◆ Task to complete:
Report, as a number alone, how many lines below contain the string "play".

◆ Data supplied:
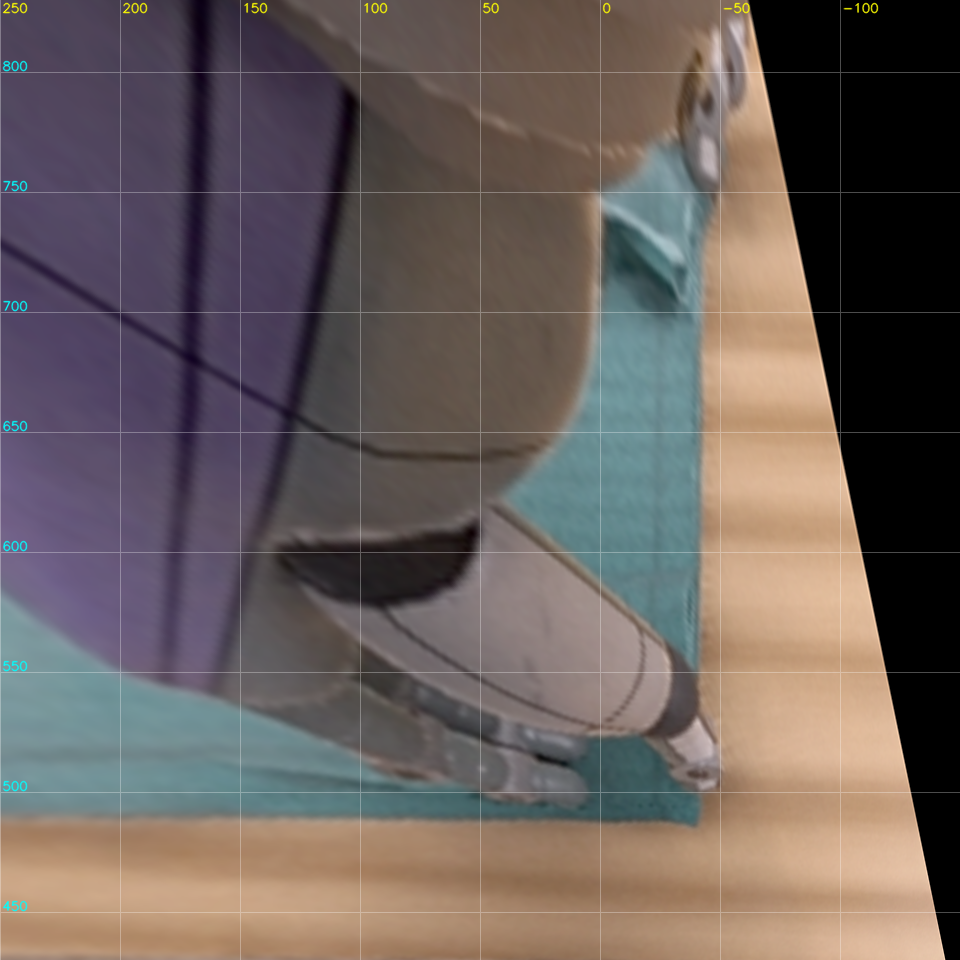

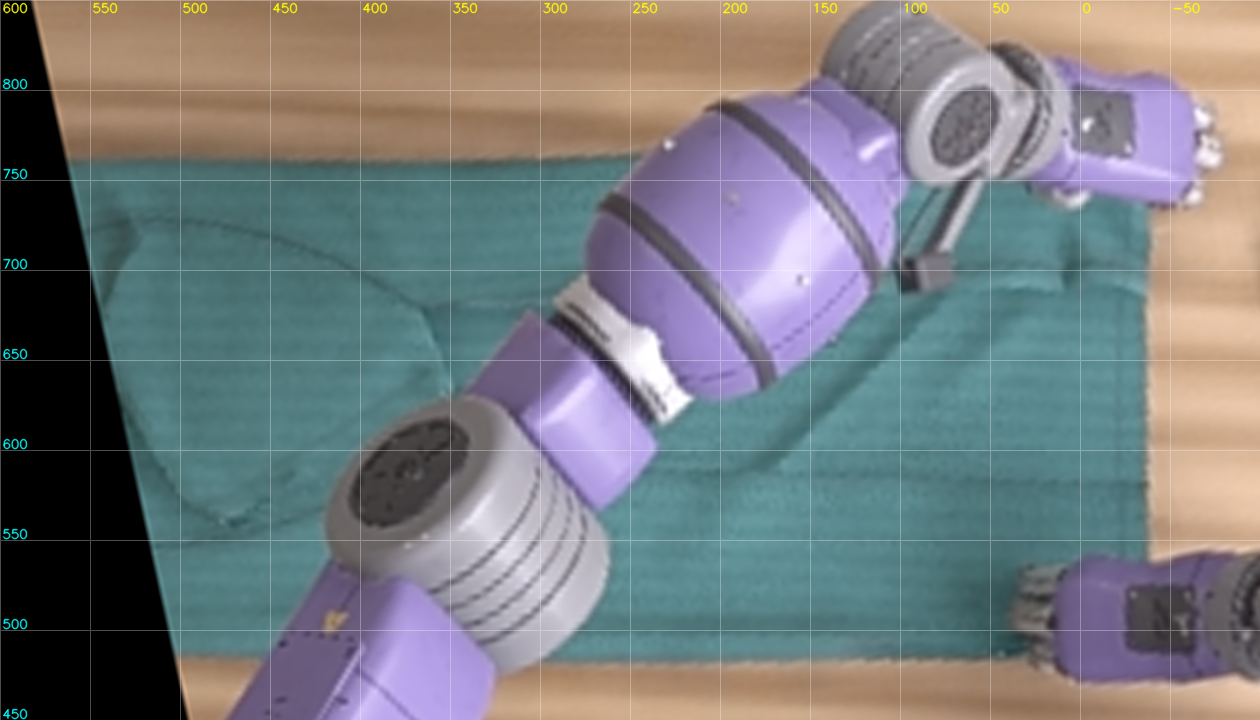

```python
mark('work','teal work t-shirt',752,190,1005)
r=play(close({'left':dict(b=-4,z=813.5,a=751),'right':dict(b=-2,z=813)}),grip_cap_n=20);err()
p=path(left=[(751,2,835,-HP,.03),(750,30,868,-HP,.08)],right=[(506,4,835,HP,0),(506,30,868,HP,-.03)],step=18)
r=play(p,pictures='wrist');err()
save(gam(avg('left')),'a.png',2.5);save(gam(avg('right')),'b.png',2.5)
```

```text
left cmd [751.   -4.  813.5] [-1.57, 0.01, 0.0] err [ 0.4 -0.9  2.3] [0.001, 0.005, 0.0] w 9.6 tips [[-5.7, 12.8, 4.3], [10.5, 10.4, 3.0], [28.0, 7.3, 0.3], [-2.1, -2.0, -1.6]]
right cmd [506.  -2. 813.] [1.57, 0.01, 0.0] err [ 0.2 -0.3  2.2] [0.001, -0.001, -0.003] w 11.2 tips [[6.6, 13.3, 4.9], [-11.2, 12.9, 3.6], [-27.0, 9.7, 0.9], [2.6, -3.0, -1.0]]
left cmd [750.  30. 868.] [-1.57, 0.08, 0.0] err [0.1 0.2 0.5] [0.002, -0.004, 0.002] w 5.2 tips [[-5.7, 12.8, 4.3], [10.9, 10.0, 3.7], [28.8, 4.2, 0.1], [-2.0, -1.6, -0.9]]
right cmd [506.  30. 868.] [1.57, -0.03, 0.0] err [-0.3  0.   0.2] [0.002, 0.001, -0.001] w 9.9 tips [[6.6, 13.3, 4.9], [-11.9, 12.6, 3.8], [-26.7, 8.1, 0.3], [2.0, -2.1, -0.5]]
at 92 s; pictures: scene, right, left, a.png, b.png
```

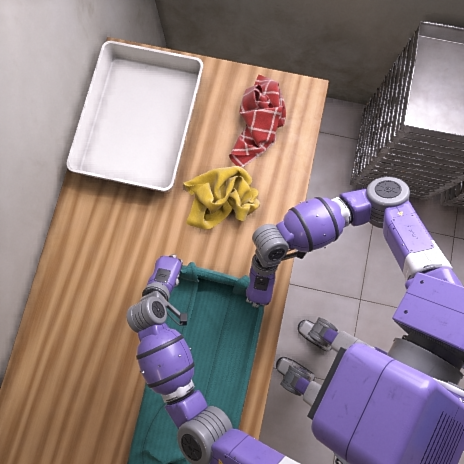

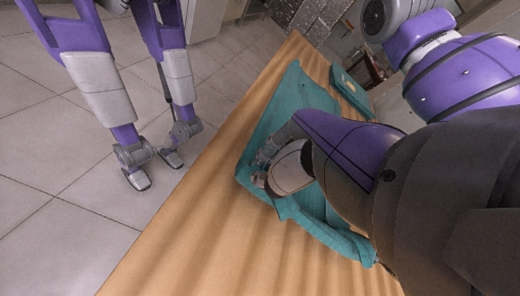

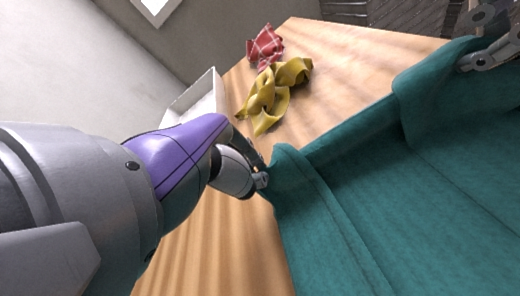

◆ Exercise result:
2